References and Credits¶

Blue-Tap builds on decades of Bluetooth security research. This page credits the researchers, papers, and tools that inform Blue-Tap's detection and exploitation capabilities.

Citing Blue-Tap¶

If you use Blue-Tap in academic research, security assessments, or publications, please cite it as follows:

BibTeX¶

@software{bluetap2026,
  author       = {Ballikonda, Santhosh},
  title        = {{Blue-Tap}: Bluetooth/BLE Penetration Testing Toolkit for Automotive IVI Systems},
  version      = {2.6.2},
  year         = {2026},
  url          = {https://github.com/Indspl0it/blue-tap},
  license      = {GPL-3.0-or-later},
  note         = {101 modules, 25 CVE detections, 16-protocol fuzzer with DarkFirmware support}
}

Plain Text¶

Santhosh Ballikonda. Blue-Tap: Bluetooth/BLE Penetration Testing Toolkit for Automotive IVI Systems, v2.6.2, 2026. Available at: https://github.com/Indspl0it/blue-tap

IEEE Style¶

S. Ballikonda, "Blue-Tap: Bluetooth/BLE Penetration Testing Toolkit for Automotive IVI Systems," version 2.6.2, 2026. [Online]. Available: https://github.com/Indspl0it/blue-tap

Researcher Credits¶

The vulnerabilities detected and exploited by Blue-Tap were discovered by security researchers across industry and academia. Blue-Tap implements detection logic and proof-of-concept techniques based on their published work.

BlueBorne (2017)¶

Researchers: Ben Seri, Gregory Vishnepolsky (Armis Labs)

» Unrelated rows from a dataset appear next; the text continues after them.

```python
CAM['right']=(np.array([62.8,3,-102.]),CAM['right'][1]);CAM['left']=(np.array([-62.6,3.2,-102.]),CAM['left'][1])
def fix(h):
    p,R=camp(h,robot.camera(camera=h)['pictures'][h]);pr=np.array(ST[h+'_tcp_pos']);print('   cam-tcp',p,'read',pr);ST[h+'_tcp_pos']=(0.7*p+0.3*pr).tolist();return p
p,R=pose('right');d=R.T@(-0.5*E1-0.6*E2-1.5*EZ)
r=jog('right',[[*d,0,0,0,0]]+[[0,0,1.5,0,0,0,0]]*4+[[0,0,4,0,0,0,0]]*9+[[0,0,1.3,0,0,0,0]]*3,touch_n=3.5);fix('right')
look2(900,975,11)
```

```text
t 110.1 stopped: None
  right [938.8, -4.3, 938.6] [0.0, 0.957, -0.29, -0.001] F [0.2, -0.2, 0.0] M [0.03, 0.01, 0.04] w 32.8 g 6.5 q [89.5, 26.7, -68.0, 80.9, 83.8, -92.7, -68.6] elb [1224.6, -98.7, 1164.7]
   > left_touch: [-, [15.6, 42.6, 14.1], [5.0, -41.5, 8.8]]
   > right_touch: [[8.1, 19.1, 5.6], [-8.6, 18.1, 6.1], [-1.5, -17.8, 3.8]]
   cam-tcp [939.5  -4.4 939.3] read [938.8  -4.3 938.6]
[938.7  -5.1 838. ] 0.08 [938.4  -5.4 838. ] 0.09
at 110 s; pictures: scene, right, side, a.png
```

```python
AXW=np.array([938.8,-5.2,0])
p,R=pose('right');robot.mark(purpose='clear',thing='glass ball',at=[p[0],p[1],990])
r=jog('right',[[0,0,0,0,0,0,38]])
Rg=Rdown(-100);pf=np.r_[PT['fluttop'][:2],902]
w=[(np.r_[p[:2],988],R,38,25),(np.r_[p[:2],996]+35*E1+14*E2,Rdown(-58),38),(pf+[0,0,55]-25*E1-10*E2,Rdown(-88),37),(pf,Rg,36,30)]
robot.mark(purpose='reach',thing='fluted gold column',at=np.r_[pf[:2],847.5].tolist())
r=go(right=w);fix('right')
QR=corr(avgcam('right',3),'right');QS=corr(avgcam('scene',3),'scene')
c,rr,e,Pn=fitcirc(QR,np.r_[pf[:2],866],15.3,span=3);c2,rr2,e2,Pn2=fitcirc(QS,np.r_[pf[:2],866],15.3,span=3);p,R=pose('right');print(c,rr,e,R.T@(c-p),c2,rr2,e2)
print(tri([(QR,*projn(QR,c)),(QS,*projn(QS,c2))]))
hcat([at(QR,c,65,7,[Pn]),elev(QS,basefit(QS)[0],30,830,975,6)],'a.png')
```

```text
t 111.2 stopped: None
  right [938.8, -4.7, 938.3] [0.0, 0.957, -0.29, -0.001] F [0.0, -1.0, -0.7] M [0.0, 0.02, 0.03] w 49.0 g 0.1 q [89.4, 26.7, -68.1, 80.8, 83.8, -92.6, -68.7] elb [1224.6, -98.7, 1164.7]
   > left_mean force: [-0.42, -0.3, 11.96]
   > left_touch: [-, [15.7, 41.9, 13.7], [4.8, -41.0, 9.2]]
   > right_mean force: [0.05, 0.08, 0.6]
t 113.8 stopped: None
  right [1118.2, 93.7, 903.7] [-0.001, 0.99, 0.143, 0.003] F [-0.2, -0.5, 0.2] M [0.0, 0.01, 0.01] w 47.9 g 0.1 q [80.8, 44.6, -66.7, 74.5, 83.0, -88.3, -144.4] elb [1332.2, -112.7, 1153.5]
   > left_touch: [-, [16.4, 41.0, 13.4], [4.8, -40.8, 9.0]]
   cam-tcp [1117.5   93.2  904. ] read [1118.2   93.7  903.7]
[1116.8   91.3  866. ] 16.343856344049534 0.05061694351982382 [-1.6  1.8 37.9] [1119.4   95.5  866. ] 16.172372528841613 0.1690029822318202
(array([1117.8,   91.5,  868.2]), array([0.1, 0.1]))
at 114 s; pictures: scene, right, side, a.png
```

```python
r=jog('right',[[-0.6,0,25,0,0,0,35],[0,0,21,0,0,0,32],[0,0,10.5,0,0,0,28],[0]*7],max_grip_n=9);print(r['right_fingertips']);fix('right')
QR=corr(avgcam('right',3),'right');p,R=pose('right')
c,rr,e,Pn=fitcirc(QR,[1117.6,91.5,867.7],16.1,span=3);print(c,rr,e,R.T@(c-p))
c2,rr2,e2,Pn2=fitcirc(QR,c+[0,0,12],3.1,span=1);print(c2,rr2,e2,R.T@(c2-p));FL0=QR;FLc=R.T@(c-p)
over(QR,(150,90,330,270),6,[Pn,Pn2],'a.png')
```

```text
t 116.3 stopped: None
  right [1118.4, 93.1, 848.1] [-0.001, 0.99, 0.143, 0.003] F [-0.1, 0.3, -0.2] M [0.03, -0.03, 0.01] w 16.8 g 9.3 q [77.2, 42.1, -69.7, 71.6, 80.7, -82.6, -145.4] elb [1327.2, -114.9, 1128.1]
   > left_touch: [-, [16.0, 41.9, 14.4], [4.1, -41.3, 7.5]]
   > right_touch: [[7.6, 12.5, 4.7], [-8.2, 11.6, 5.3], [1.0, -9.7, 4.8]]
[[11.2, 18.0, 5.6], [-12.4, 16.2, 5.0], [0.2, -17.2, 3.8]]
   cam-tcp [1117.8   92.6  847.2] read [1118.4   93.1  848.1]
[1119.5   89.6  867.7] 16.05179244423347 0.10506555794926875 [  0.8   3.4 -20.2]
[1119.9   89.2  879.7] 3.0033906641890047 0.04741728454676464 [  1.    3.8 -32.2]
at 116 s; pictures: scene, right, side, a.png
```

CVEs: CVE-2017-0781, CVE-2017-0782, CVE-2017-0783, CVE-2017-0785, CVE-2017-13258, CVE-2017-13260, CVE-2017-13261, CVE-2017-13262

Impact: First set of Bluetooth vulnerabilities demonstrating full remote code execution over the air with zero user interaction. Affected Android, Linux, Windows, and iOS. The BNEP and SDP attack vectors showed that Bluetooth's pre-authentication attack surface was far larger than previously understood.

Publications:

B. Seri and G. Vishnepolsky, "BlueBorne: A New Airborne Attack Vector," Armis Labs, Technical Report, Sep. 2017.
B. Seri and G. Vishnepolsky, "The Dangers of Bluetooth Implementations: Unveiling Zero Day Vulnerabilities and Security Flaws in Modern Bluetooth Stacks," Armis Labs, White Paper, 2017.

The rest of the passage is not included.